It is hot again. The early June heat wave turned out to be a historic anomaly, but it is now the 4th of July and it is for real.
As I walked to work late this morning (remember, if you've been following along, Sunday morning constitutes our weekend) I saw that the dining facility had fired up some huge grills and were barbecuing chicken and ribs. The first whiff instantly carried me 7,000 miles west, back to the good old U.S of A. and any of a number of Independence Day picnics. A real poignant reminder that I am a stranger in a strange land.
We did celebrate a bit in our own way. My office gathered around dinner time to eat pizza and play poker. It was a slow enough evening that we didn't bother going back to work, thus squeezing a couple of extra hours of free time into the holiday.
Independence Day is a good step-off point to talk about Iraqis forming their own government and taking control of their own destiny.
I have so far offered up just the very basics of Iraqi societal structure, and only to provide some sense of the complexity of trying to move this country toward an inclusive government, that being one whose many pieces coalesce to form the whole. It is easy to overlook some of the more obscure slices of the ethno-sectarian mix and there are a lot of them. And it seems most of them have an "extremist" segment, making it dangerous to slight them.
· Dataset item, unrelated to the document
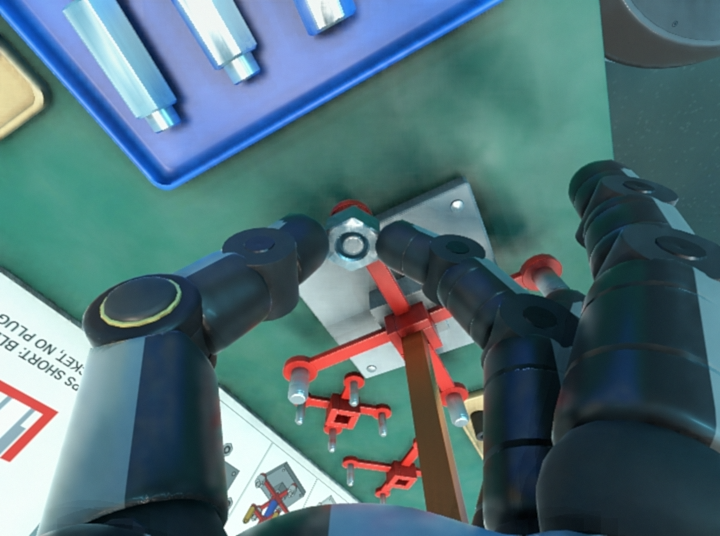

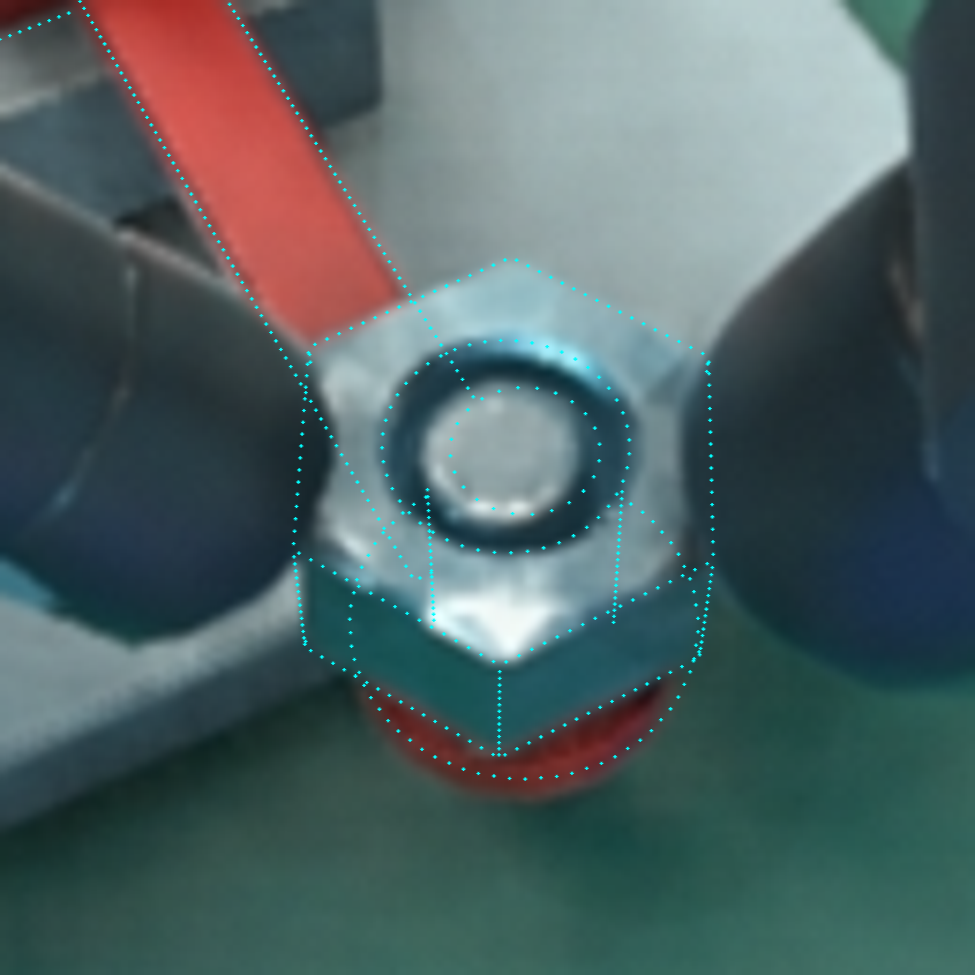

Back in the U.S., we are typically confronted each election with the minimal choice, two (usually sub-optimal) candidates representing each of the dominating parties. Representative government in Iraq, affectionately termed "Iraqracy," has lists instead of parties. And the election is "open list," meaning any self-identifying group can form a list, name a leader for the list, and join the fray. What everyone is aiming for is as many of the Council of Representative (COR) seats as they can muster.
They want as many seats as they can muster because the only way to truly have a role in forming the government is to have one of the most winning lists, meaning large blocks of seats in the COR. According to the Iraq constitution, the list with the most seats is given the role to form the government. And this is where it really departs from our American reality. We vote for all of the senators and congresspersons that represent us, but we also vote for our government leader, the president.
In Iraq, it is the responsibility of the list with the most seats to find a way to name the Prime Minister, the President, and the Speaker for the COR, the top governmental jobs, in that order. Seems simple enough, but it requires a majority (163 COR members) to select these positions and the leading list has only 91. And so the real fun begins.
Campaigning for representation were 86 blocs, lists, parties, and unaffiliated individuals. Just try to give equal air time to these folks on TV. Of the 86, just 14 gained sufficient votes to seat members in the COR. 90% of these seats went to just four lists, and now the leaders of those lists are locked in a long and seemingly intractable struggle to form the government.
The leading list, Iraqiya, seemed to have the upper hand by virtue of the most seats when the election results were announced. The incumbent Prime Minister, who has no intention of giving up his post (the most powerful one in the government), is not a member of the winning list. He protested the results of the election and forced a recount of the biggest district (Baghdad) and while this was going on he convinced another list to join his State of Law list.
The recount did not change the results (in fact it validated the integrity of the voting process) but now the current PM claims he has the largest winning bloc by virtue of the two lists joining. To us Americans, this is wrong on a lot of levels, but it remains unresolved here four full months after the election and it is really making the Iraqi populace a bit upset. No seated government means no new policy or regulation, both of which are critical to a lot of things that need to happen to get this country moving forward economically.
And that is where things stand, still, today (pun intended). There is more, but this is enough for now.